The general formla is $mx''+cx'+kx=0$. Solving these mass spring systems is difficult for me when it comes to some of the position functions and period, frequency, and amplitude. This first problem does not require me to find the amplitude,period…etc just the damped and undamped position function (when $c = 0$). On the first problem the damped postion function was easy to find but the undamped was not. I really need a thorough explanation behind the ideas here and some of the algebra.
For example I am given the problem: $x{''} + 6x'+8x=0$ with initial values of position and velocity being, $x_0=2, v_0=0$. The general solution comes to $y(x)=4e^{-2x}-2e^{-4x}$ with $2,4$ being the constants that came about by plugging in the initial conditions.

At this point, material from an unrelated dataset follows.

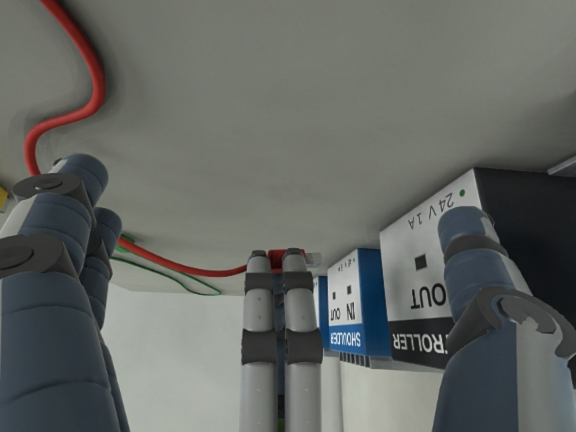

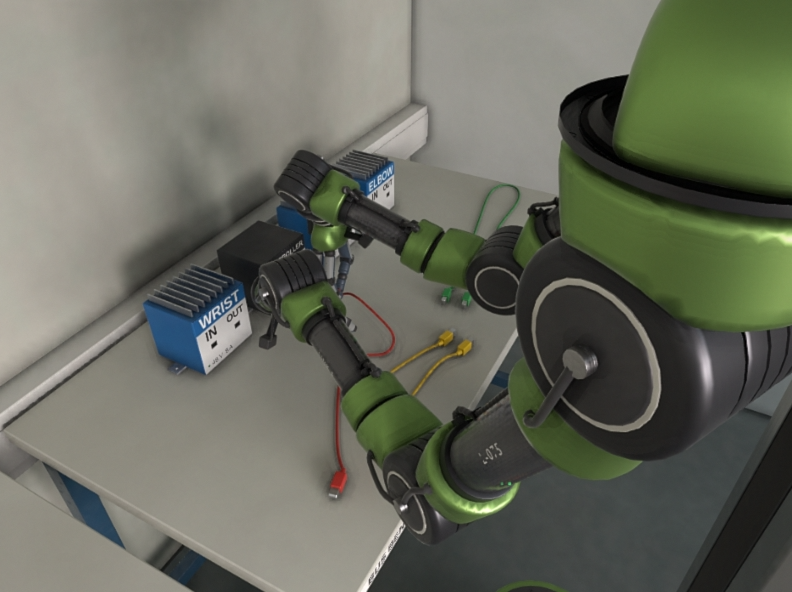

Clearly the un-damped position function is $x{''}+8x=0$. But we are given the following formulas. The undamped position function denoted $u(t)$ is $u(t)=R\cos(\mathbb{w}_ot-\delta)$ where $R=\sqrt{(c_1)^2+(c_2)^2}$ and $w_0 = \sqrt{\frac{k}{m}}$ and $\delta = \arctan(\frac{c_2}{c_1})$
This means I would gent $R=\sqrt{4^2+2^2}=\sqrt{20}=2\sqrt{5}$ and $w_0=\sqrt{8}=2\sqrt{2}$ Also $\delta=\arctan(\frac{-2}{4})=\arctan(-\frac{1}{2})=-.46036$ Combining all of these properties gives me:
$2\sqrt{5}\cos(2\sqrt{2}t+.46036)$ Some how the answer is just $2\cos(2\sqrt{2}t)$ I don't know why I am off. If someone could show me the steps, reasoning, and algebra that would be great.
The second problem is $x{''}+6x'+25=0$. I need to find the damped position function, the undamped position function, period, phase angle, amplitude. The roots come out to be complex roots: $-3 \pm 4i$ So the damped position function is $e^{-3x}[c_1\cos(4x)+c_2\sin(4x)]$ After plugging in the initial conditions $x_0=0$ and $v_0=-8$ I get $c_1=8$ and $c_2=-8$. However the back of the book gives a different answer..supposedly the damped position function is $2e^{-3t}\cos(4t-\frac{3\pi}{2})$ I can see where the exponential came from but to completely throw out the sin function makes no sense to me at all. Using the formulas for $R, \delta, w_0$ to get:
$R= \sqrt{8^2+(-8)^2} = \sqrt{128}= 8\sqrt{2}$ and $w_0=\sqrt{25}=5$ and $\delta=\arctan(\frac{c_1}{c_2})=\arctan(\frac{-8}{8})=\arctan(-1)=\frac{-\pi}{4}$ Putting this all together would give an undamped position function of $u(t)=8\sqrt{2}\cos(5t+\frac{\pi}{4})$ but the answer is $\frac{8}{5}\cos(5t-\frac{3\pi}{2})$ How do I find the period amplitude and phase angle? I see that some of these things like the amplitude is in the final solution for the damped position function.
Clearly I am missing some key points and I need them broken down and shown to me. I need to see where the algebra came from, how the operations work, when to apply them. Why is the damped position function as a solution, $e^{ax}[c_1\cos(bx)+c_2\sin(bx)]$ reduced to just a $\cos$ function with a shift?
Best Answer
For some reason, you seem to believe that the constants that you've calculated for the damped motion are the same for the undamped motion. It's not true. Just ignore what you have done before. Plug in the solution for undamped motion into the initial conditions, and you will get the result. So, in the first problem $$x(t)=R\cos(\omega t-\delta)$$ Calculating $v$, you get $$v(t)=-R\omega\sin(\omega t-\delta)$$ If you use $v(0)=0$, you get $\delta=0$. Then $x(0)=2=R$ from the first equation. So $$x(t)=2\cos(\sqrt 8 t)$$ Similarly, in the second problem, if you plug in $x(t=0)=0$, you should get $c_1=0$.